A comparison of partial atomic charges for electronically excited states

TL;DR

This paper evaluates various partial atomic charge methods for excited states, demonstrating their effectiveness in interpreting electronic structures and charge transfer processes, especially near conical intersections in conjugated polyenes.

Contribution

It systematically compares partial atomic charge methods for excited states and highlights the iterative Hirshfeld approach as particularly reliable and transferable.

Findings

Iterative Hirshfeld charges align with chemical intuition.

Real-space charges effectively interpret excited-state electronic structures.

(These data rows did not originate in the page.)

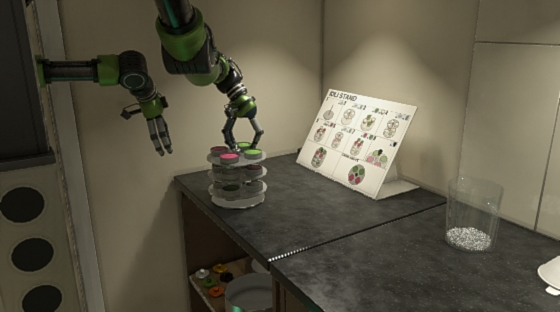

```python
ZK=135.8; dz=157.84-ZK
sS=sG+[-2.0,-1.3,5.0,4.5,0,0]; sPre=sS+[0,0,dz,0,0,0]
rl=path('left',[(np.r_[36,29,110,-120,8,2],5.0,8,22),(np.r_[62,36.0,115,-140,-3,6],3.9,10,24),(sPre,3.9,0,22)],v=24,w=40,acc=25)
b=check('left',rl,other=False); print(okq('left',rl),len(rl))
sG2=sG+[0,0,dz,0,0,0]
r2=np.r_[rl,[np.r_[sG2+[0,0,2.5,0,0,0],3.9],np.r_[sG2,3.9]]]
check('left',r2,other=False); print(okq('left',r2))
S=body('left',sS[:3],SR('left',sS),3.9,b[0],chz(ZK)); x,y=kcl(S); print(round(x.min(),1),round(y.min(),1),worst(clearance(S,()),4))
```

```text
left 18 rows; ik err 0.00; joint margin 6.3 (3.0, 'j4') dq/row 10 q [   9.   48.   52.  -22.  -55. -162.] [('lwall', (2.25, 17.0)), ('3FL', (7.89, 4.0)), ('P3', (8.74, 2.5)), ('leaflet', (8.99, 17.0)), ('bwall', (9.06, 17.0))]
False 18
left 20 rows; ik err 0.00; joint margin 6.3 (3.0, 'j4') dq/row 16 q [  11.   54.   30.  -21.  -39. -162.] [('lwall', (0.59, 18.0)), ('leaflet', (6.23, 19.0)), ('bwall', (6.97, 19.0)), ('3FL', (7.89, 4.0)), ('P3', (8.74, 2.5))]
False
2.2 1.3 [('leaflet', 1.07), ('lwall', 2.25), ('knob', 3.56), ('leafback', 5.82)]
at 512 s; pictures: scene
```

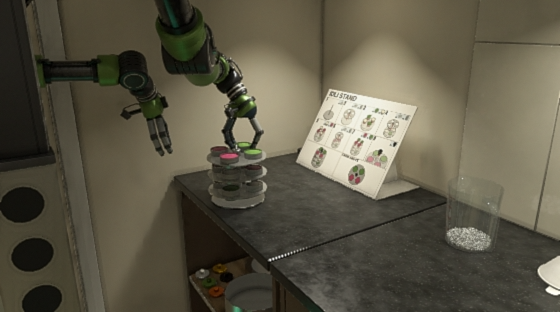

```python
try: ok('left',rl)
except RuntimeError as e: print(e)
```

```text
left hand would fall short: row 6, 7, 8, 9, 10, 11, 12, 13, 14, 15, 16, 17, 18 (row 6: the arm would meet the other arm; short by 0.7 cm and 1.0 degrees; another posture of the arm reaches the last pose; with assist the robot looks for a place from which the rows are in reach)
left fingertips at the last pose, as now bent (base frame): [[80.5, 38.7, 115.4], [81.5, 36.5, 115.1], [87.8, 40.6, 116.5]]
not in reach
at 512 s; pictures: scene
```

Charges are transferable across similar molecular systems.

Abstract

Partial atomic charges are a useful and intuitive concept for understanding molecular properties and chemical reaction mechanisms, showing how changes in molecular geometry can affect the flow of electronic charge within a molecule. However, the use of partial atomic charges remains relatively uncommon in the characterization of excited-state electronic structure. Here we show how well-established partial atomic charge methods perform for interatomic, intermolecular and inter-bond electron transfer in electronically excited states. Our results demonstrate the utility of real-space partial atomic charges for interpreting the electronic structures that arise in excited-state processes. Furthermore, we show how this analysis can be used to demonstrate that analogous electronic structures arise near photochemically relevant conical intersection regions for several conjugated polyenes. Based on our analysis, we find that charges computed using the iterative Hirshfeld approach provide results which are consistent with chemical intuition and are transferable between homologous molecular systems.